In its latest Asia Bond Monitor, the ADB, which has headquarters in Manila, reported the region's local currency bond markets grew by more than 12 percent in 2012.
Emerging East Asia includes mainland China, Hong Kong, Indonesia, South Korea, Malaysia, the Philippines, Singapore, Thailand and Vietnam.
"Emerging East Asia is much more resilient than it used to be but governments still need to be careful that the surge in capital inflows doesn't fuel excessive rises in asset prices and that they are prepared for a possible reversal in the flows when the economies of the U.S. and Europe pick up again," said Thiam Hee Ng, senior economist in ADB's Office of Regional Economic Integration.
At the end of last year, the emerging East Asia region had $6.5 trillion in outstanding local currency bonds, up from $5.7 trillion at the end of 2011. The corporate markets, while smaller than the government bond markets, drove the increase, growing 18.6 percent year-on-year, the bank said.

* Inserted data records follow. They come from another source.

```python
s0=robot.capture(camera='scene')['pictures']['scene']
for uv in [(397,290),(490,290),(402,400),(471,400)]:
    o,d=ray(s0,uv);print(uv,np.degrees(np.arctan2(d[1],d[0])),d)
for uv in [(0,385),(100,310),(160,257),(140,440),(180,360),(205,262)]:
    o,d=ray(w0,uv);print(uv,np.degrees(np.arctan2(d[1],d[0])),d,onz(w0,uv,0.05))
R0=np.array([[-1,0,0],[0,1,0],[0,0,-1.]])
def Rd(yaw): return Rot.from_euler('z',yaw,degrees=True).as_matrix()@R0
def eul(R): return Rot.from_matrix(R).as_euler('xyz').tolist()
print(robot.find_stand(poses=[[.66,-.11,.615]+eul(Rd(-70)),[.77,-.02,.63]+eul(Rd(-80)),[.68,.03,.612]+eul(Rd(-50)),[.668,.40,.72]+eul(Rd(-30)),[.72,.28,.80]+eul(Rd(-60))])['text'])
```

The bank said while investors have been favoring emerging East Asia since the early 1990s, their money flows have jumped in recent years because of low interest rates and slow or negative economic growth in developed economies. Additionally, emerging East Asia has enjoyed high growth rates and appreciating currencies.
The report said investments are increasingly flowing from overseas, with foreign ownership in most emerging East Asia local currency bond markets increasing in the second half of 2012.
The fastest-growing bond market in the region last year was Vietnam, up 42.7 percent from 2011, largely due to a rapid expansion in the country's government bond market. The Philippine market grew 20.5 percent and Malaysian market grew 19.9 percent.